Thursday, April 30, 2015

Small Victories

I increased my mortgage payment by 10% starting with yesterday's payment. I'm allowed to do that once a year, in addition to making Double-Up payments (haven't done that yet) and paying an annual lump sum of up to 10% of the entire mortgage (hahaha, it's a lovely dream).

Yesterday's payment took the mortgage down to just under $83K, and I'm now on track to have that sucker paid off in 18.5 years instead of 24. And it only costs me about $20 more per payment. Yay!!
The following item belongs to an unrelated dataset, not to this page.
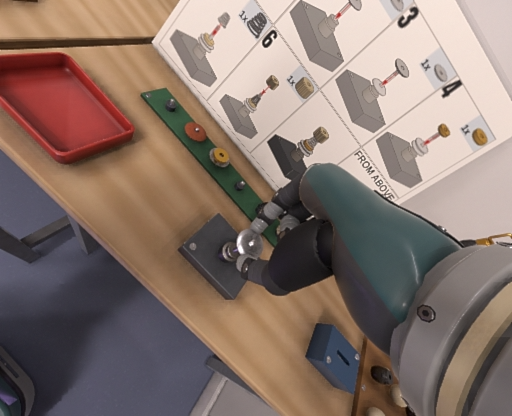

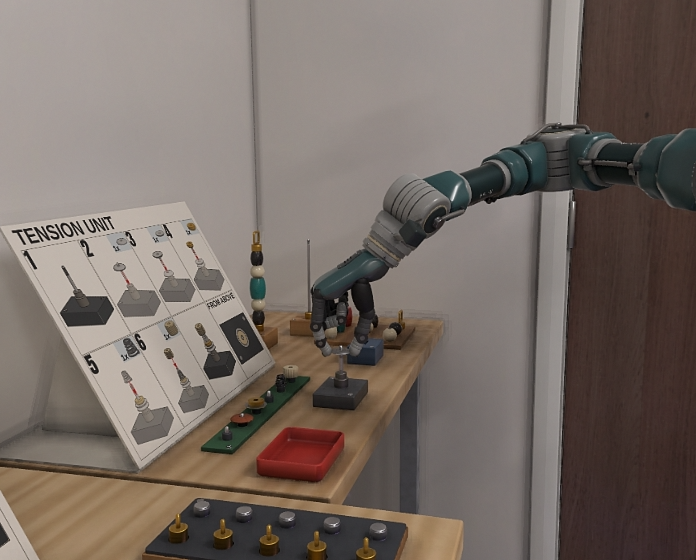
I may have done a few shimmies in the file room to celebrate :)

Monday, April 13, 2015

You don't realize how useless most of the stuff you buy is until you try to sell it and no one wants to buy :P

Ah well, live and learn. Stop buying DVDs.

Wednesday, March 18, 2015

Home again, home again

The trip I just took to Europe with my youngest sister was incredible. Meeting my nephew, spending time with both my sisters and brother-in-law, eating and drinking great food and wine...makes me wish I could be on vacation all the time.

But I can't, so it's back to work for this gal. It's a good thing that I like my job as much as I do, even though it turns my hands into sandpaper.
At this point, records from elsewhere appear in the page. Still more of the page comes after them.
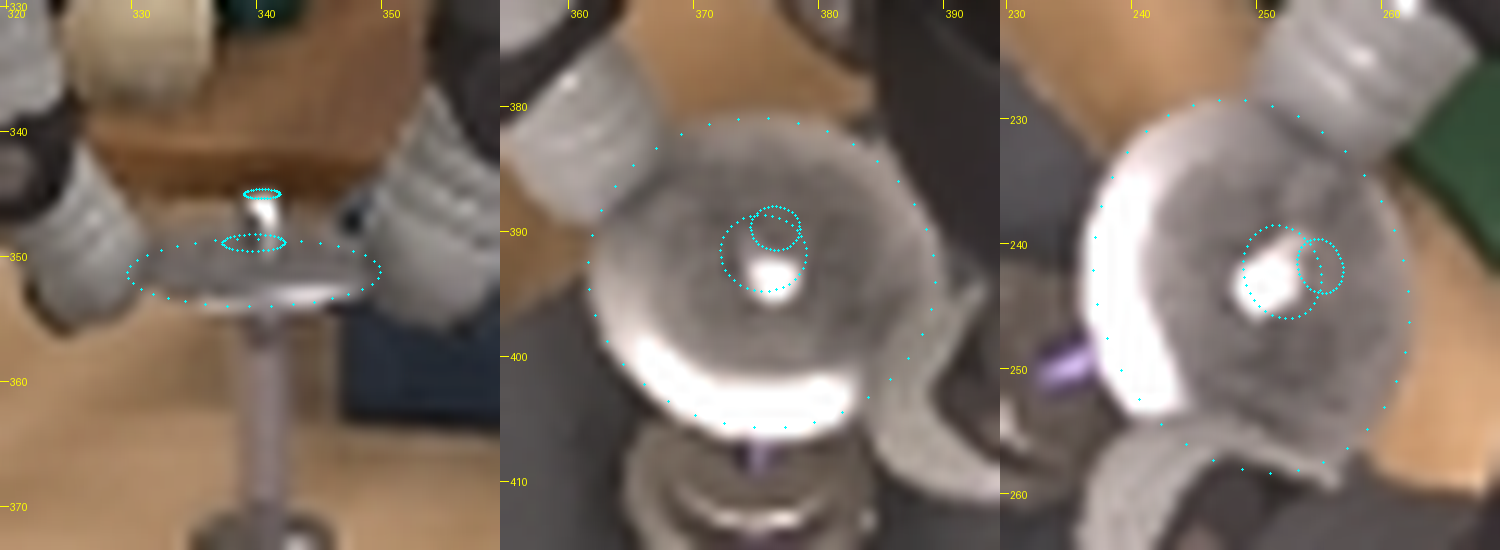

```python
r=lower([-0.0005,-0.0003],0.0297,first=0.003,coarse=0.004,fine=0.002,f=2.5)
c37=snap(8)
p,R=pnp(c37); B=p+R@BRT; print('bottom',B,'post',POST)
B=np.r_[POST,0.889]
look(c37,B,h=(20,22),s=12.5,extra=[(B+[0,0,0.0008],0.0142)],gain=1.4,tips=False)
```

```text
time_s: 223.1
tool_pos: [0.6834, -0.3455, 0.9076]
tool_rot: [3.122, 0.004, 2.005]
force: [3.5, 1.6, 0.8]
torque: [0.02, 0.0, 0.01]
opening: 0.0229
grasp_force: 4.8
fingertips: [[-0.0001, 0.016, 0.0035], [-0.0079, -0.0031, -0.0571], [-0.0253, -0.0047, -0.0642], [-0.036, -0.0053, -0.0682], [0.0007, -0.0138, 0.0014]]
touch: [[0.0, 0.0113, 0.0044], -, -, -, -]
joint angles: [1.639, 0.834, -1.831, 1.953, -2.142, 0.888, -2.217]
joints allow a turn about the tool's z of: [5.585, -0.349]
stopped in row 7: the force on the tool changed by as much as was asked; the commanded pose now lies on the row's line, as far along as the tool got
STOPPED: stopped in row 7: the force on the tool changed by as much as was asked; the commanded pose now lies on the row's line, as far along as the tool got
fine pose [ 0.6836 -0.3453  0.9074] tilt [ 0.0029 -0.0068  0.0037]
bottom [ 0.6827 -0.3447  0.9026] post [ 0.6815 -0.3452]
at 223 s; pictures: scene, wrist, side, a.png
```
Tuesday, February 24, 2015

Ugh

I'm reminded that I don't fit in a really good niche in the personal finance sphere.

Most of the advice geared towards people looking to save money involves basic suggestions like 'cut cable,' 'brown bag your lunch a couple times a week,' and 'stop buying fancy coffees every day.'

It's a tad harder to find ways to save money when you already pack your own lunch every day (made from leftovers you cooked the night before, with ingredients as basic as you can get), haven't had cable in 10 years, don't have a cell phone, and basically already do all the stuff financial gurus tell you will make a difference.
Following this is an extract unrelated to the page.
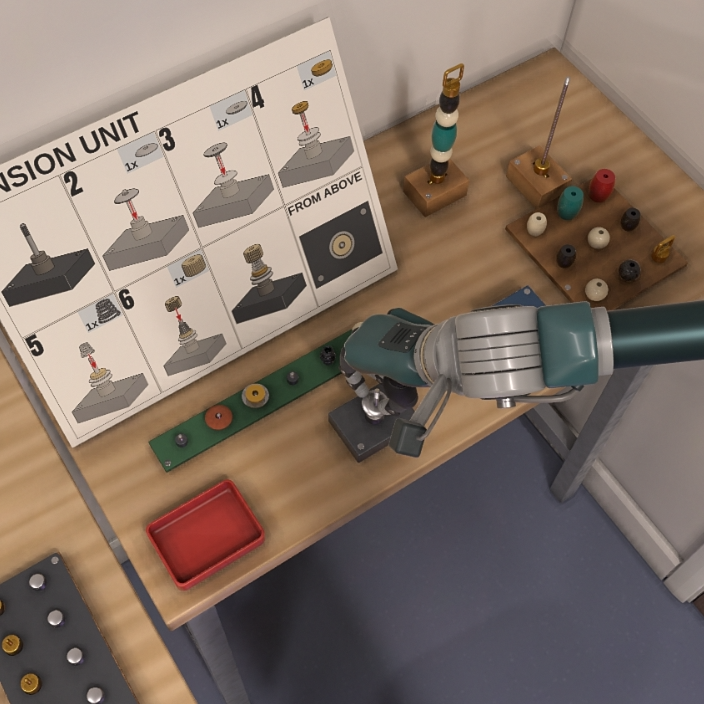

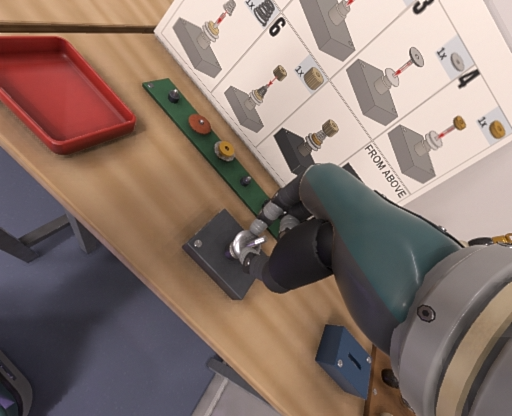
Like, I'm not going to start smoking again just so I can quit again and save money that way.

I want to be able to pre-pay big chunks against my mortgage every year. I want to maximize my TFSA and RSP every year. I want to live free, under my own steam, knowing I've got something put away for tomorrow but also having enough to enjoy today.

Something tells me I might have to become my own personal finance blog - I'm not going to find the right fit for a thrifty Northern life in PF blog from someone living in TO. I have to figure this stuff out on my own :P

Friday, February 13, 2015

Avoidance

I have stayed away from here for a very long time.

I made excuses (I'm on too many platforms, I don't have anything to say, I don't have time) and I dithered.

The truth is, I needed to go away to begin to heal. My transition from life in Faro to life in WH has been tumultuous. If one were to look at the graph of my life since I moved, the general trend is upward, but it's been full of many ups and downs.

I have needed time away to start to find myself again. I recently mentioned to someone that I don't think there's anywhere I am or anyone to whom I am completely honest. I'm constantly putting on different outfits, being different people, editing what I say and what I do depending on who I am with.

It's fucking exhausting.

So, now I get to decide if the exhaustion of being so many different people is more overwhelming than letting some of those people go. I don't know the answer. I may not know the answer in a few weeks. I may not update for another year.

But I'm still here, and I'm getting better.

Wednesday, January 7, 2015

Can't make you any promises

I'm back today, and today is what I can give you.

It's been a year and a half of hard, hard work. Some big downs, followed by big ups. Where I am in the spectrum can only really be determined after the fact, but I'm still around.